Ann Furedi, head of bpas, shocked Loose Women by her support for abortion up to birth and on grounds of gender.

On International Women's Day, the Government seems to care more about the interests of abortionists than helping women.

​On Tuesday, Jackie Doyle-Price, the Parliamentary Under-Secretary of State for Health, confirmed in Parliament that a booking service to fast-track women from Northern Ireland for abortions in Britain is to be run by BPAS, Britain's biggest abortion provider.

No care for women

On International Women's Day, Liam Gibson, SPUC's Northern Ireland development officer said that the decision "proves that the UK government is more concerned with the interests of abortionists than helping women. This service will be nothing less than the sales force of the abortion industry."

As well as depriving unborn children of the protection the law in the Province offers them, "this decision shows the Theresa May’s government doesn’t care about women either," Mr Gibson continued. "If it did it wouldn’t hand them over to people with a vested financial interest in making sure they go through with an abortion they may well regret."

bpas endangers women

Furthermore, Mr Gibson says, "We know from the reports of the Care Quality Commission that bpas abortion facilities have a long history of shoddy standards and illegal practices." A bpas clinic in Merseyside was condemned by health watchdogs over safety issues after 11 women were transferred to hospital for emergency treatment.  "This bpas-run booking service will only serve the abortion industry and endanger the health and safety of women from Northern Ireland."

He also mentioned how appalling it is that the UK Government should be in partnership with an organisation like bpas, when it's head, Ann Furedi, has argued for abortion up to birth for any reason, including on the ground that the baby is a girl. (Loose Women shocked at bpas boss Ann Furedi extreme abortion agenda).

Abortion pills

Bpas have also been campaigning for abortion pills to be dispensed for women to take at home, outside of medical supervision. SPUC Scotland is currently challenging the Scottish Government's decision to allow this, and the proposed abortion legislation in Ireland involves GPs dispensing the pills.
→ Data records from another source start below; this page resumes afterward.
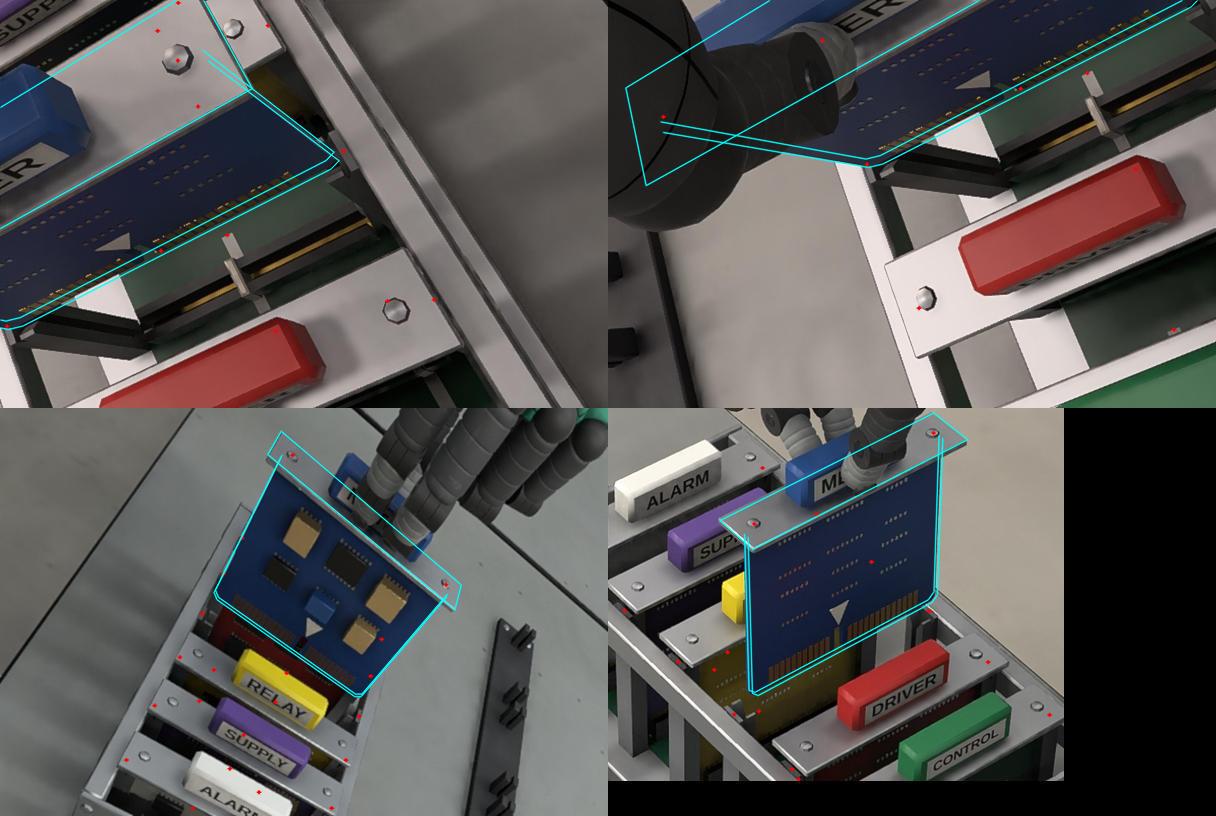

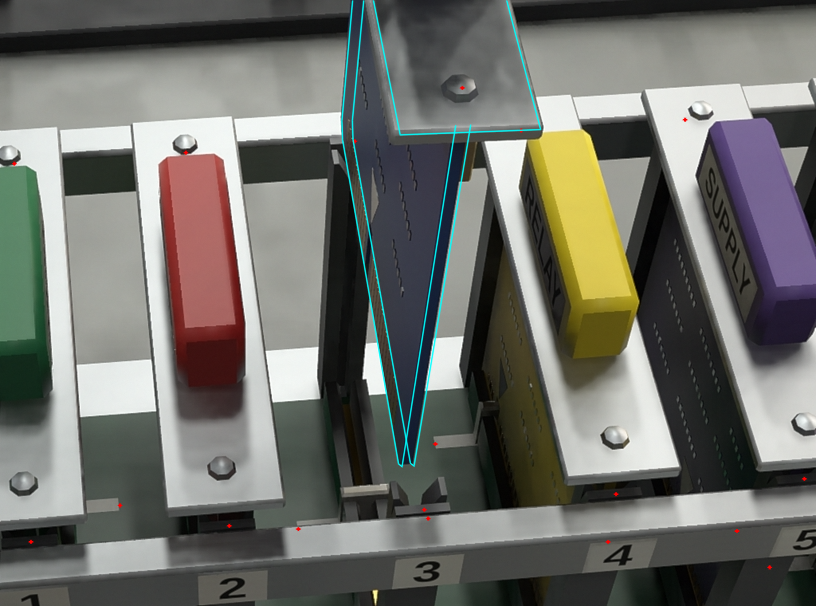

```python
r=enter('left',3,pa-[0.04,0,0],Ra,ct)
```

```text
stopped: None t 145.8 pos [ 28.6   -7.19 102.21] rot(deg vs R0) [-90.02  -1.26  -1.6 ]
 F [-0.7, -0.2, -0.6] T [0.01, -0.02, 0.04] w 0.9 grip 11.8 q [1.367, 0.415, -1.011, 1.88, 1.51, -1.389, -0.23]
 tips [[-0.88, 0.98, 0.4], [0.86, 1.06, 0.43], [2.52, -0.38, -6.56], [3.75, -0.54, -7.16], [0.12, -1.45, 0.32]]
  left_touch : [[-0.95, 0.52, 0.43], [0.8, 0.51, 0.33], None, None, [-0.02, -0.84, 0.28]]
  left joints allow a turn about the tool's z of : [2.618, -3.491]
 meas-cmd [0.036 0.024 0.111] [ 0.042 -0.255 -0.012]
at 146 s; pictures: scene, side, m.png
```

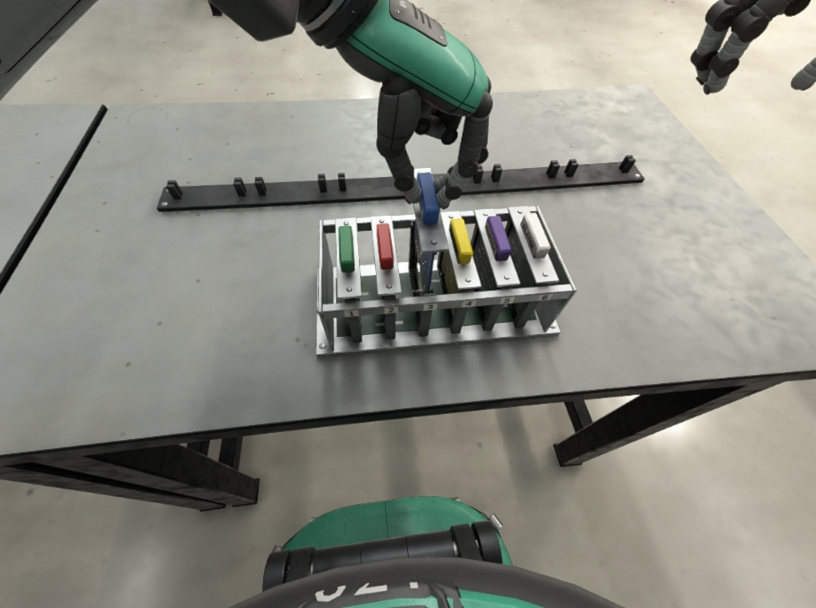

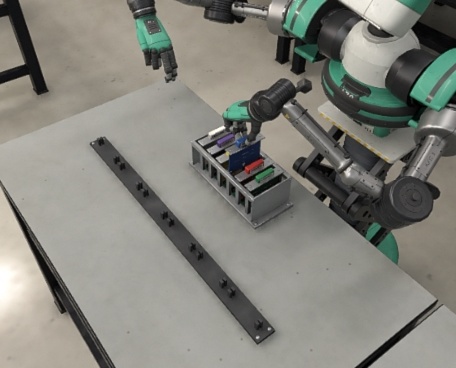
However, a poll of 497 family doctors in Ireland has found that 7 in 10 would refuse to take part in medical abortions. 

Alongside any deeper moral objections to abortion, doctors in Ireland are clearly worried about providing medication abortions in particular. One GP, Dr Máire Neasta Nic Gearailt, pointed out in the Irish Examiner that a "woman will experience cramping and heavy bleeding before the baby is expelled. How are GPs, operating in busy and crowded practises with common waiting rooms, expected to medically supervise this procedure?

"Neither are most GP surgeries the ideal place to deal with any emergencies that might arise from any adverse sequelae from taking these tablets," she went on. "Whatever the view of an individual GP on the abortion issue, we simply are not currently equipped as a profession to cope with what is being proposed by health minister Simon Harris. We lack the facilities, the training, the time, and yes, the resources."